Отец встал, перекинул лямку торбы через плечо, надел шляпу пасечника с задранной вверх сеткой, набросил куртку на руку и вышел из сеней в ночную кромешную тьму.
– Отец… – прошептал Борис.
– Иди, Борис, поклонись матери и иди служить земле нашей.
Сон прервался так же неожиданно, как начался. Борис вздрогнул от неожиданности собственного пробуждения. Было совсем темно. Часть свечей погасли на блюдце, захлебнувшись в собственном расплавленном воске, но одна свеча еще горела, и в ее дребезжащем свете виднелся стол с покойником, иконы в головах да блюдце со свечами. Дальше виднелись полки с утварью, ведра цинковые на лавке, на стене ковши и банные веники. Холодновато было в сенях, но Борис не пошел в избу, а остался сидеть в ногах у усопшего отца и обдумывать только что увиденный сон.
По всему получалось, что надо было ему возвращаться. Только куда теперь возвращаться, непонятно было. И там не те, и тут не эти, и совсем непонятно, куда идти, к кому примкнуть.
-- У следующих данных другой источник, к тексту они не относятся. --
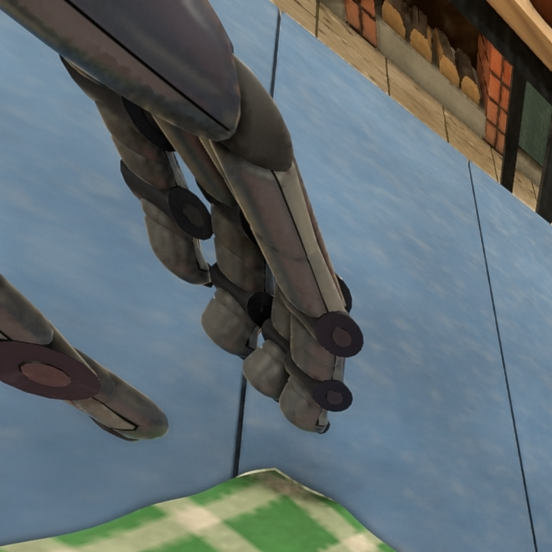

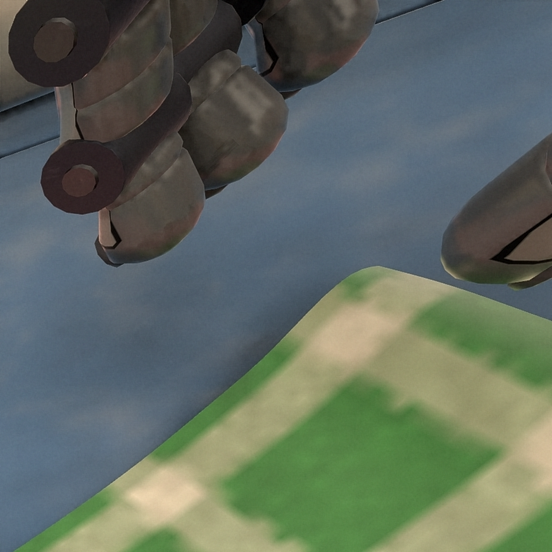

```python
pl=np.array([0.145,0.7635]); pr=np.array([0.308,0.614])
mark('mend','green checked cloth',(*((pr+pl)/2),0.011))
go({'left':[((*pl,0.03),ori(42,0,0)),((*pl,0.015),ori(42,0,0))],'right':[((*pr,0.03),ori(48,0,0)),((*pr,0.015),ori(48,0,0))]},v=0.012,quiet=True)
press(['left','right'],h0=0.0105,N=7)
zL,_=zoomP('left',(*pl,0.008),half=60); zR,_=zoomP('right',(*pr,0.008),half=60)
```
И ладно бы хоть понятны были идеи противоборствующих сторон, так ведь и там и там кричат «за равенство и братство». Поди пойми, кто из них говорит правду. Может быть, и те и другие, только что равенство и братство подразумевают разные. А отец наказал не людям, а земле служить. Как же ей служить-то? И ее саму-то не спросишь…
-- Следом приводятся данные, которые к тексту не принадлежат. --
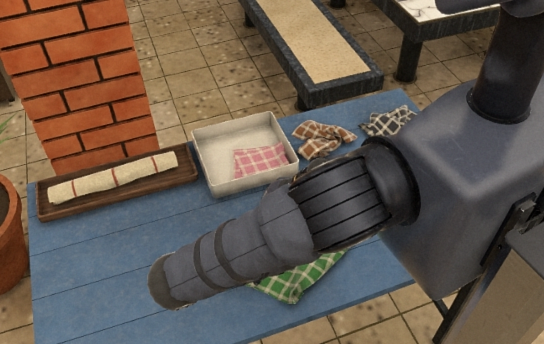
Так, погруженный в свои раздумья, просидел он до самого рассвета. А с рассветом принялся могилу копать рядом с могилой матери и мертворожденной сестренки. Пока копал могилу отцу, подумал, что крест матери надо бы приподнять и выправить. Покосился он от снегов весенних. Потом подумал, что он и отцу-то креста не вырубил.
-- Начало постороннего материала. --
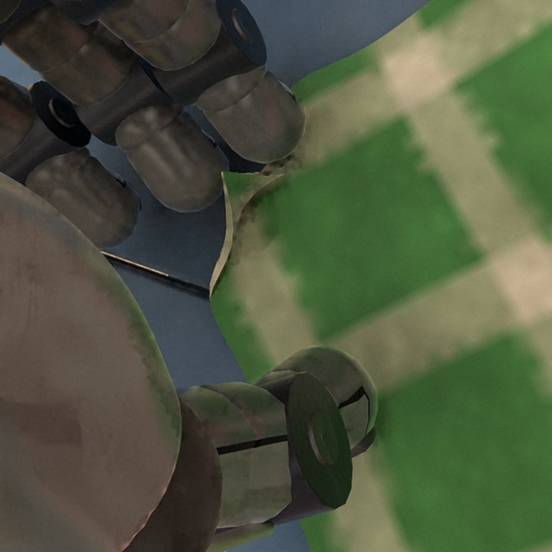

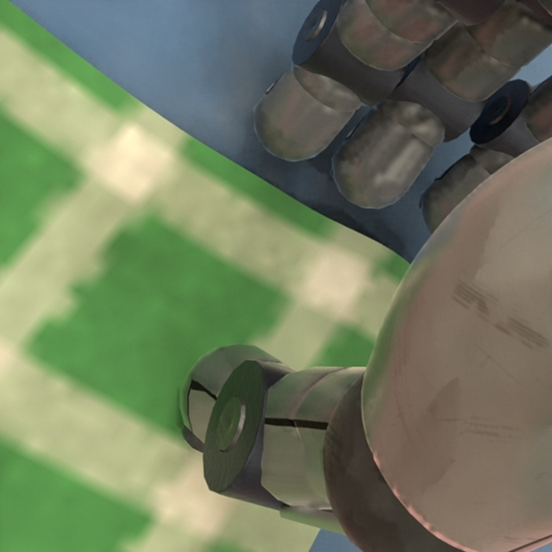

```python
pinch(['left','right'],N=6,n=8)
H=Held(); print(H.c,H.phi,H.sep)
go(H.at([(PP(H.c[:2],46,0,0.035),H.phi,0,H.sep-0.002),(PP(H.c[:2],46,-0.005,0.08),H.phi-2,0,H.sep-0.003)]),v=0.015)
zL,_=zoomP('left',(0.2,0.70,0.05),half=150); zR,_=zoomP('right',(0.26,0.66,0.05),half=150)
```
Долго рубил и тесал крест из иссохшей ели. Все как положено: остов, три перекладины, две параллельные – одна поменьше, другая побольше, да третья наклонная, под ноги. Крышу сверху приладил. Имя вырезал на цельном куске дерева: Гурин Алексей Петрович, 1839—1919. Стало быть, отцу восемьдесят лет было бы в этом году.
Похоронил он отца, сел и заплакал. Нет большего горя у человека, чем оказаться выкинутым из привычной жизни и остаться никому не нужным. Причин на то может быть много. У Бориса же как-то одно наложилось на другое: и в мире огромном что-то все время сыпалось нещадно, и отец – единственный и последний родственник – умер как-то почти внезапно. Куда теперь? Да, Борис помнил: идти земле служить, – только он смутно представлял себе этот путь.
Не знал тогда Борис Алексеевич, что путь этот будет длиною в сорок лет и приведет его туда же, где он сейчас находится. Ровно на том же месте будет сидеть он, как и много лет назад, и вглядываться в серебристую дымку над иссиня-розовой горой, покрытой облаками. И будет в его душе вопрос спрашиваться: так зачем же нужна была эта дорога длиною в жизнь, ежели никуда она не привела? Никуда – в смысле, ни в какое другое место, а привела все в то же, отцово.
Не предполагал он, что этот крюк станет тяжелым испытанием на терпение и выносливость. Крюк, сопровождаемый бесконечным одиночеством. Это такое состояние, когда живешь среди людей, каждый день видишь их и даже взаимодействуешь с ними, но не понимаешь их до конца и не разделяешь с большинством из них ни взглядов на жизнь, ни ценностей жизненных.
Не осознавал тогда Борис, что в годину тревоги и сомнений будет он мысленно обращаться к отцу за советом и подмогой, но никогда не возвращаться сюда. Не возвращаться домой на хутор даже мысленно. Он будет жить так, словно не было в его жизни ничего до службы его земле и не будет ничего после. А вот слова, что служить надо земле, а не царю, хоть и присягаем царю на верность, всегда будут в памяти выгравированы. Возможно, благодаря этому он и выстоит, вынесет свой крест.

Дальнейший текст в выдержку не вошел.